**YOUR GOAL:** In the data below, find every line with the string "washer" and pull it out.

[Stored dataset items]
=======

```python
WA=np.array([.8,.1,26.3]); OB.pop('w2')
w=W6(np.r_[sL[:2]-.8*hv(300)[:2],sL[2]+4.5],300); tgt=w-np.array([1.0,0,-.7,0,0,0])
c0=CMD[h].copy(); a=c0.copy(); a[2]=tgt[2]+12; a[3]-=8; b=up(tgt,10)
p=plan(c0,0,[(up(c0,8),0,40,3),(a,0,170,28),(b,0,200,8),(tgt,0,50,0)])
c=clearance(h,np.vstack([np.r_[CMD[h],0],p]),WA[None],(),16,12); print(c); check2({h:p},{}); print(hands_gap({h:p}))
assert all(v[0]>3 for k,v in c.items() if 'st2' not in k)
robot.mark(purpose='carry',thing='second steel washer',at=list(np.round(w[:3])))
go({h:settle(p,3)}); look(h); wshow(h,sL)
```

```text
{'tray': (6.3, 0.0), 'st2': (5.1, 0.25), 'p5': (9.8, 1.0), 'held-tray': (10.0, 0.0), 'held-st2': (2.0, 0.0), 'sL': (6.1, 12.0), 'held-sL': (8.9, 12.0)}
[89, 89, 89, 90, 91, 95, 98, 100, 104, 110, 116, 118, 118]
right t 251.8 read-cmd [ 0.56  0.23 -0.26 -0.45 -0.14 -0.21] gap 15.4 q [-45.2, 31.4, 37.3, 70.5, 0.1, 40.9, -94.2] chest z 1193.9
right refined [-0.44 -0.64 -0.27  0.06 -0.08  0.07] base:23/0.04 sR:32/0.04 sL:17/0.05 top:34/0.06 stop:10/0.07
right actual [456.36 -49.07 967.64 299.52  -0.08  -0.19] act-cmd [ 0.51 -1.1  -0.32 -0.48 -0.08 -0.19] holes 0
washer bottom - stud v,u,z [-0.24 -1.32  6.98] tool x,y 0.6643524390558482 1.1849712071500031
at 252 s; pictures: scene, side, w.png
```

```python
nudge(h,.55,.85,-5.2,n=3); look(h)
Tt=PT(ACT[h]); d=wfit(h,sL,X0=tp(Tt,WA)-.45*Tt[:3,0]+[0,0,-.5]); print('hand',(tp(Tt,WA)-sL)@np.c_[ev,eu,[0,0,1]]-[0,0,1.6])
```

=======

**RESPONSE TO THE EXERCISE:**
robot.mark(purpose='carry',thing='second steel washer',at=list(np.round(w[:3])))
washer bottom - stud v,u,z [-0.24 -1.32  6.98] tool x,y 0.6643524390558482 1.1849712071500031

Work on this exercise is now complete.